The Division I Council voted Wednesday to push the start date back from the originally scheduled Nov. 10 as one of several precautions against the spread of coronavirus.

The later start date coincides with the decision most schools made to send students home from Thanksgiving until January out of concern about a potential late-fall and early-winter flareup of COVID-19. Closed campuses could serve as a quasi bubble for players and provide a window for non-conference games.

The maximum number of regular-season games has been reduced from 31 to 27. The minimum number of games for consideration for the NCAA Tournament was cut from 25 to 13.

Teams can start preseason practices Oct. 14 but will be allowed to work out 12 hours per week beginning Monday.

No scrimmages against other teams or exhibitions are allowed.

In other action, the council voted to extend the recruiting dead period for all sports through Dec. 31. In-person recruiting is not allowed during a dead period, though phone calls and other correspondence are allowed.

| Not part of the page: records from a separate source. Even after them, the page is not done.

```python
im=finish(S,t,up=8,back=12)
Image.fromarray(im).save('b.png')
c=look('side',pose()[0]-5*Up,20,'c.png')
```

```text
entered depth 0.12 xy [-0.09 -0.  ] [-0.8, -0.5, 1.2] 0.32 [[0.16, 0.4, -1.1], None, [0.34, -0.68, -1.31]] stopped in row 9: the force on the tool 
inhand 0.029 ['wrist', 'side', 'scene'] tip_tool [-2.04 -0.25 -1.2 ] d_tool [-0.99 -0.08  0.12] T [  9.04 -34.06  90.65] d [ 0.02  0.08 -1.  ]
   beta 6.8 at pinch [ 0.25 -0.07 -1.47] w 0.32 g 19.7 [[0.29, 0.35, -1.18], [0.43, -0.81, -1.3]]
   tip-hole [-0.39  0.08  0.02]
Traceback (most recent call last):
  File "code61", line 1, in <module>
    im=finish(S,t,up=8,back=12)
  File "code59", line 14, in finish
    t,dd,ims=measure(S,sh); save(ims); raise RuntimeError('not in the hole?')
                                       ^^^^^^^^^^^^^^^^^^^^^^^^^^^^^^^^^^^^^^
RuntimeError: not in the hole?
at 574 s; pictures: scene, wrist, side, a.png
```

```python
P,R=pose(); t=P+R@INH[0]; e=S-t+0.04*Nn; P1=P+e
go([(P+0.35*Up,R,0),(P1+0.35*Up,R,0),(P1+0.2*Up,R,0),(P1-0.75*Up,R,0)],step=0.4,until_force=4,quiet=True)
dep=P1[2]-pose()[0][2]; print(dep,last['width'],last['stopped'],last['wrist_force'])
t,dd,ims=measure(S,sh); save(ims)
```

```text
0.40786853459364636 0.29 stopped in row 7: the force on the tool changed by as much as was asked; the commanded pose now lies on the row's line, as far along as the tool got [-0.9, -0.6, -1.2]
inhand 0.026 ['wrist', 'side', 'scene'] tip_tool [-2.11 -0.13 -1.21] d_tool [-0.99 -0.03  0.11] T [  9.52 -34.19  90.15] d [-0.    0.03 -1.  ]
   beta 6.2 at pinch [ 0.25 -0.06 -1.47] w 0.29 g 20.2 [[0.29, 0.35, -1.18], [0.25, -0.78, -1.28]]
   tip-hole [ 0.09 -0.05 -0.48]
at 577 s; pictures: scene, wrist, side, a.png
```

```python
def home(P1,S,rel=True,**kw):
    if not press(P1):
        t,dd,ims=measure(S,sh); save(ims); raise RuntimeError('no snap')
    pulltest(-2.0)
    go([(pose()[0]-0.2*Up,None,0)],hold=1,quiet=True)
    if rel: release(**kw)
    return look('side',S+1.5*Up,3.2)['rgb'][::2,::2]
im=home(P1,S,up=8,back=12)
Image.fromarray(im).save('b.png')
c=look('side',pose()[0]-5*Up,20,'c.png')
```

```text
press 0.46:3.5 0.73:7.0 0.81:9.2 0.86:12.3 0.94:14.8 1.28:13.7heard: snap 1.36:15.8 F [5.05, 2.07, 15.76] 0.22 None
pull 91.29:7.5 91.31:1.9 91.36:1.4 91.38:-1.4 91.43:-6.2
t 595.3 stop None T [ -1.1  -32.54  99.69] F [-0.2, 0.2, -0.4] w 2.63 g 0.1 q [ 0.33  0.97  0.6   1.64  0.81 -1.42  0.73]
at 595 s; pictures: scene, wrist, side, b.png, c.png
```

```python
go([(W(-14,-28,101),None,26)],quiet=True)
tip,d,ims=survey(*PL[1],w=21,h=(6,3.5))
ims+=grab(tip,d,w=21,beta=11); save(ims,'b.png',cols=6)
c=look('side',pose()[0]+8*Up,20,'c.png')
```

The men’s and women’s basketball oversight committees had jointly recommended a start date of Nov. 21, which would have allowed for games to be played on the weekend before Thanksgiving. The council opted not to do that to avoid a conflict with regular-season football games.

The council is scheduled to meet again Oct. 13-14 and could delay the start date and change other pieces of the basketball framework if circumstances surrounding the virus warrant.